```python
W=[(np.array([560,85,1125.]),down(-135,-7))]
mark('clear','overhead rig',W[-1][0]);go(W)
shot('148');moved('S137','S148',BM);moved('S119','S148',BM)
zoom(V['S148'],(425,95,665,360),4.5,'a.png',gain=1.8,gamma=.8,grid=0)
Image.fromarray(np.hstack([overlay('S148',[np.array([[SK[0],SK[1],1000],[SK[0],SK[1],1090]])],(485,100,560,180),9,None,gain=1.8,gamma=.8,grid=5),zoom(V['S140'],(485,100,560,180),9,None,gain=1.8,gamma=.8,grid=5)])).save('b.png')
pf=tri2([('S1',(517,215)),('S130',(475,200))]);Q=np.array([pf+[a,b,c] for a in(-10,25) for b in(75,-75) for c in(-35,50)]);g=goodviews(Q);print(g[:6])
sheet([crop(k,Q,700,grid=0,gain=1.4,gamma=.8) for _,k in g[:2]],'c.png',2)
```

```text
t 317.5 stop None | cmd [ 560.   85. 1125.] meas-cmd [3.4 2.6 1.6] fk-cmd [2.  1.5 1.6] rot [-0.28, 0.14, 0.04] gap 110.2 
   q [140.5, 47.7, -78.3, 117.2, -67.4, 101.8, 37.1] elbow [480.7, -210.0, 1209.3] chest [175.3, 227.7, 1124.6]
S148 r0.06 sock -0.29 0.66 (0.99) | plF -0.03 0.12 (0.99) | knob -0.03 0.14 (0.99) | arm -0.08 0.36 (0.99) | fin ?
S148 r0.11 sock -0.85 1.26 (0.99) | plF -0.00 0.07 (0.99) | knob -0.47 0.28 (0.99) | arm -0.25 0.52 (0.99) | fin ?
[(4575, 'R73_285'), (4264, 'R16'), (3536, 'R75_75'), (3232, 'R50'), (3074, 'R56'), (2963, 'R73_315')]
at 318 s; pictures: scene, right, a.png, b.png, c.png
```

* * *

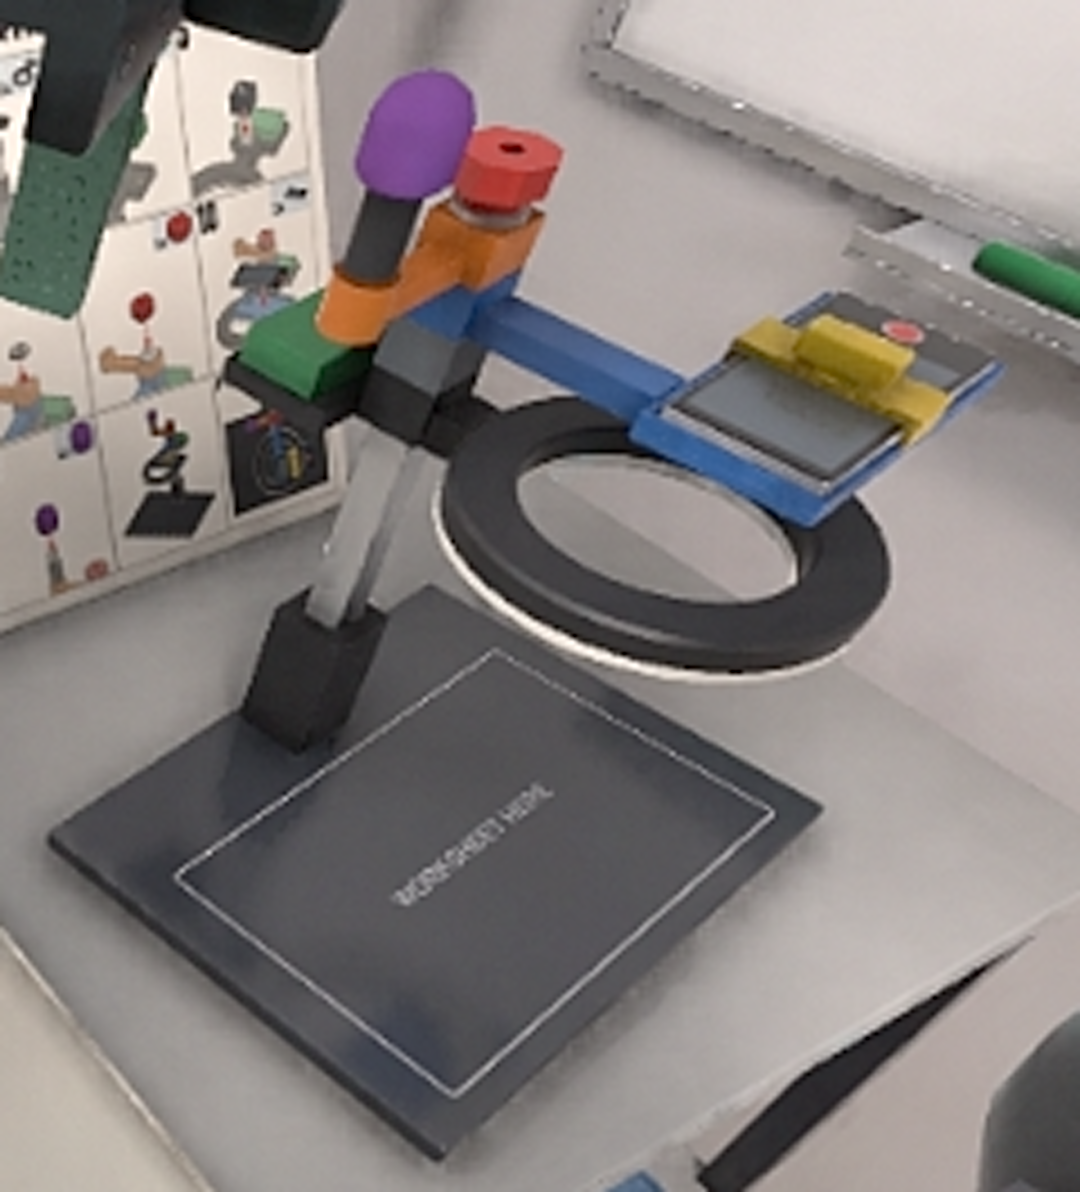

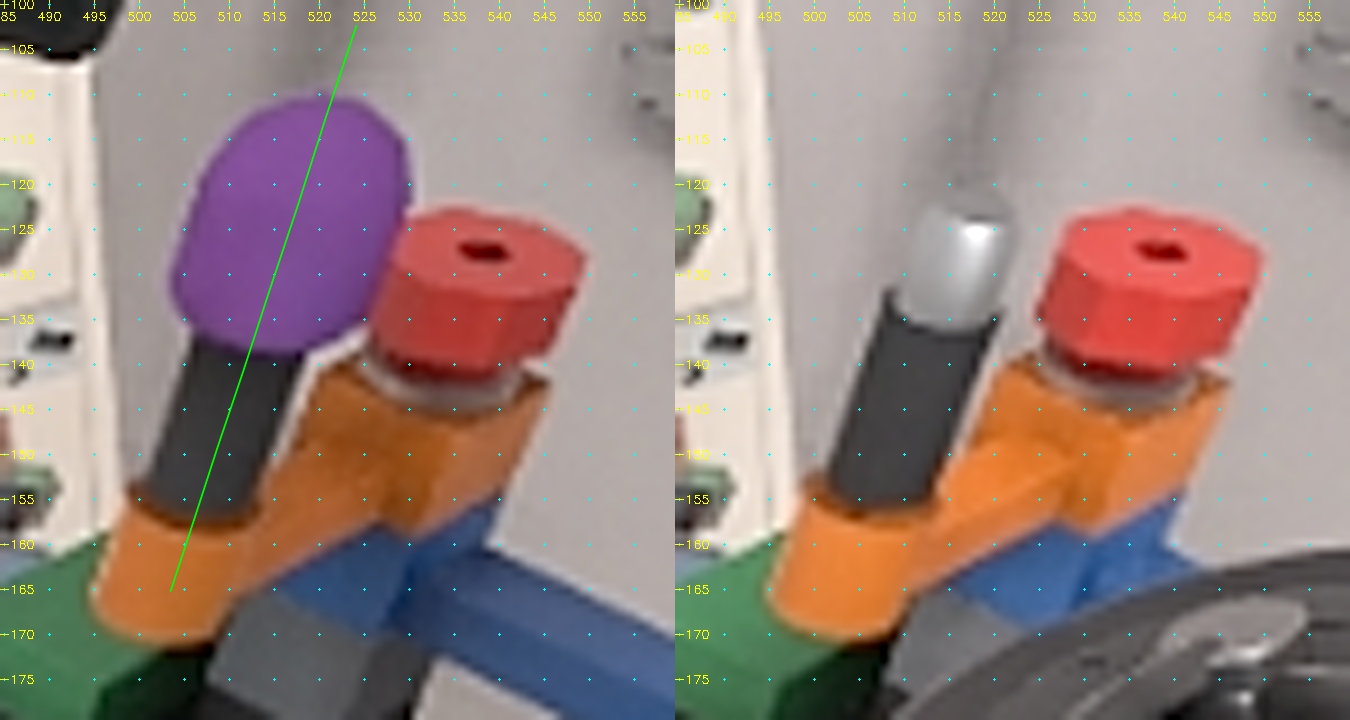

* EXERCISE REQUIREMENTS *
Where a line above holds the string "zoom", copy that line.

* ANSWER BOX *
zoom(V['S148'],(425,95,665,360),4.5,'a.png',gain=1.8,gamma=.8,grid=0)
Image.fromarray(np.hstack([overlay('S148',[np.array([[SK[0],SK[1],1000],[SK[0],SK[1],1090]])],(485,100,560,180),9,None,gain=1.8,gamma=.8,grid=5),zoom(V['S140'],(485,100,560,180),9,None,gain=1.8,gamma=.8,grid=5)])).save('b.png')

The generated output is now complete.